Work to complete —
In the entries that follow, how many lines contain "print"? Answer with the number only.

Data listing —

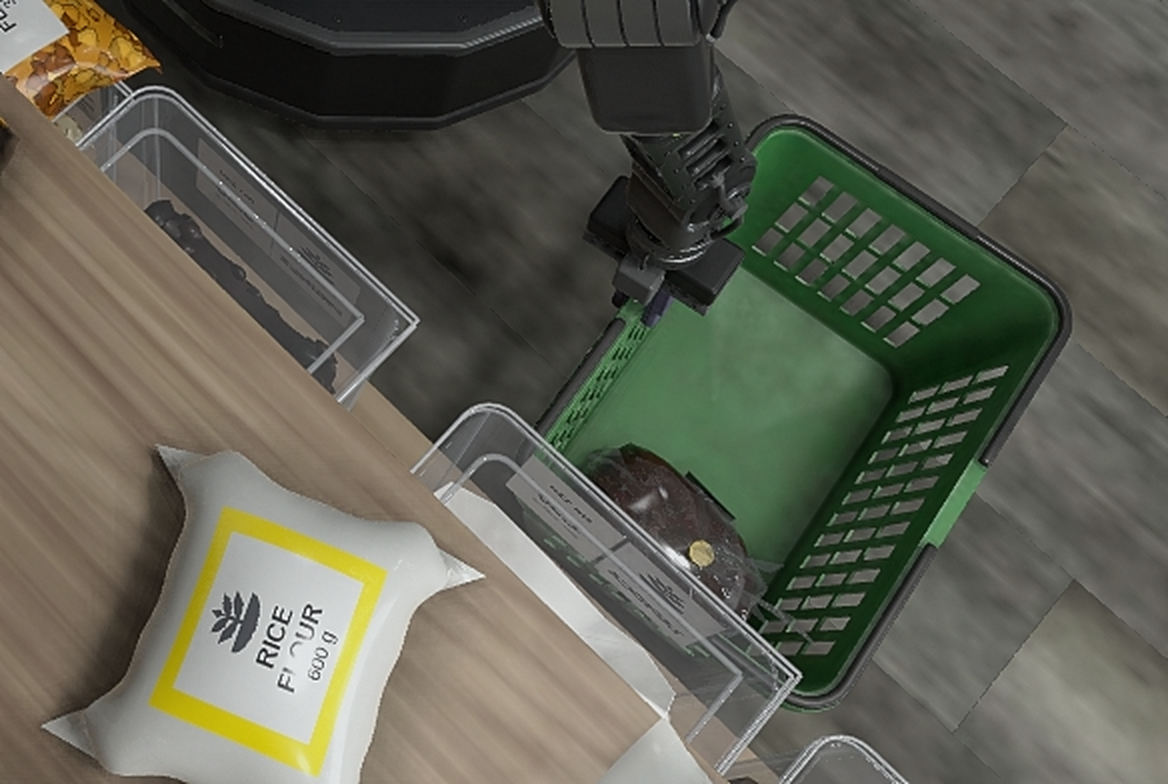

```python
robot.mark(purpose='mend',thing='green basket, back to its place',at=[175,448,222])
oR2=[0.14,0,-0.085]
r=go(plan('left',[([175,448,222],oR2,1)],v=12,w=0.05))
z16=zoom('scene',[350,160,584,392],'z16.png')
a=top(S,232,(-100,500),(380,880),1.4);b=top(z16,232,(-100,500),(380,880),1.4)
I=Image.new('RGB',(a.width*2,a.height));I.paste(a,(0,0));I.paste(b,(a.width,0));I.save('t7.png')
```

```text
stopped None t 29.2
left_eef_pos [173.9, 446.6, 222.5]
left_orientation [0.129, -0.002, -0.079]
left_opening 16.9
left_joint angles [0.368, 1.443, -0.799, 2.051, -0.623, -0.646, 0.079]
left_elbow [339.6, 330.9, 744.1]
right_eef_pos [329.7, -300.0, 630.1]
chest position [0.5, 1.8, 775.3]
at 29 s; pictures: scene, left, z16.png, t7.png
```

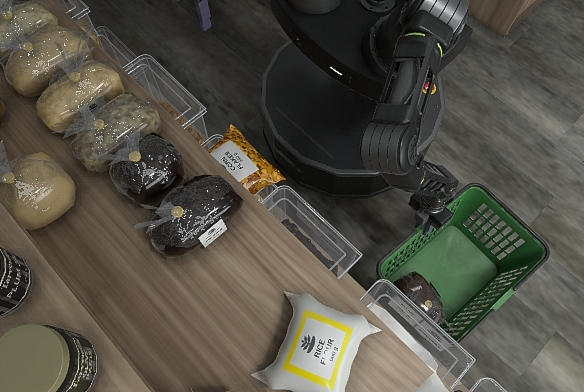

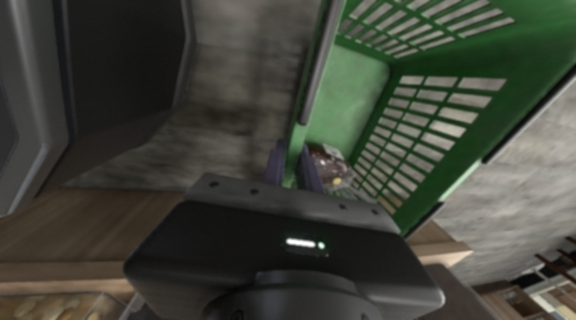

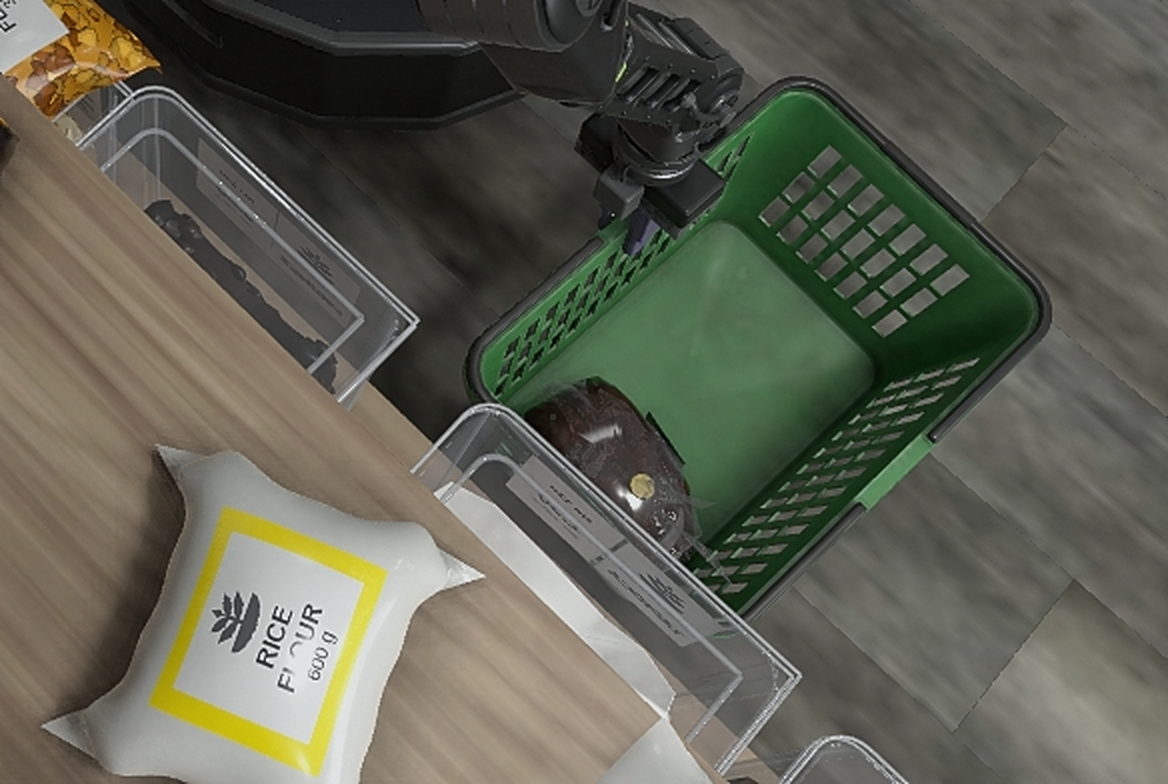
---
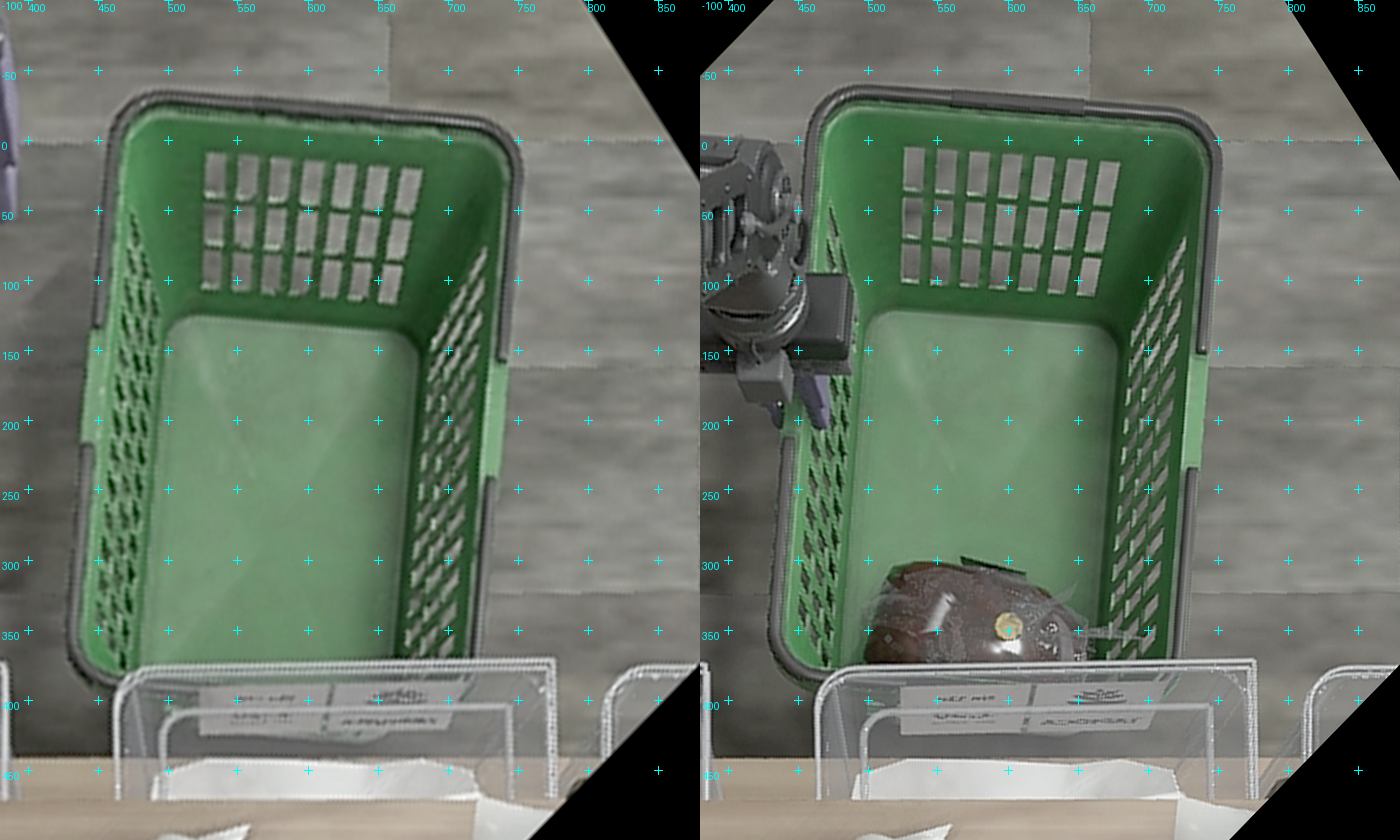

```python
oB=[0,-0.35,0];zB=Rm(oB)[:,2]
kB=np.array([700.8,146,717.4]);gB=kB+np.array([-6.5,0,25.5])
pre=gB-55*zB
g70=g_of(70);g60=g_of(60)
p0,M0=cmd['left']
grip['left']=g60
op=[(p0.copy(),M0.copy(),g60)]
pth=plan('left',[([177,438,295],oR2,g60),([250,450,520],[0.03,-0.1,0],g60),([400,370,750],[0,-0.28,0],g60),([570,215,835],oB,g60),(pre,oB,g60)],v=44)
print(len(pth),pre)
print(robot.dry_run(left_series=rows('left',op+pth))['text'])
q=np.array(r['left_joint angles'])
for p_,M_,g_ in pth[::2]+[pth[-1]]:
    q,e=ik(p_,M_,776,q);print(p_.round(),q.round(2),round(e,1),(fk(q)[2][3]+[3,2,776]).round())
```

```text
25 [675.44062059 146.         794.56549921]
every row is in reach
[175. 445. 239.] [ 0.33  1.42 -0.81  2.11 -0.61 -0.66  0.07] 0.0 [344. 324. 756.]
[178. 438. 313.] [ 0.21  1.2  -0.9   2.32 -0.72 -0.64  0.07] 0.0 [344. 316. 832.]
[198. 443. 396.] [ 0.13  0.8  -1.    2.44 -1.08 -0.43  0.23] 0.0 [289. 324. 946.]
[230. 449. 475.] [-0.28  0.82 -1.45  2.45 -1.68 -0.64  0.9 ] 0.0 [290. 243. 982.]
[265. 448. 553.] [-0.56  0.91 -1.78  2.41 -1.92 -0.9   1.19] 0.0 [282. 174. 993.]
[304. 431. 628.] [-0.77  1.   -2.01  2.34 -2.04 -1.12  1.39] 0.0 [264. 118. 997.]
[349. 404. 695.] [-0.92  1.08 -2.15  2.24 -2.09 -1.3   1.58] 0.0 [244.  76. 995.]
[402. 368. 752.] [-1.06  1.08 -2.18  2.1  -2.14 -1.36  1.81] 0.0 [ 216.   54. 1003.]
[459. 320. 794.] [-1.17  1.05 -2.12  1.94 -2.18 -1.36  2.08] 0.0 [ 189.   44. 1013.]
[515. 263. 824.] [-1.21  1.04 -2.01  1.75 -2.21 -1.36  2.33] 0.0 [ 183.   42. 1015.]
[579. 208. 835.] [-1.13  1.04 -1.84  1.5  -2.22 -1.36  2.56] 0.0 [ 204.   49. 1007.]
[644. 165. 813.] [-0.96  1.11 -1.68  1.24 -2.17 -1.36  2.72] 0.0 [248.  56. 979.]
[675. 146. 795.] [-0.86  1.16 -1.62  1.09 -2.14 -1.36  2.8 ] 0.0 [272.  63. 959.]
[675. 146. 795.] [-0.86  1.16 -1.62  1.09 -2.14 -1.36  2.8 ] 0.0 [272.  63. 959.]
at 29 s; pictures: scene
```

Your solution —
3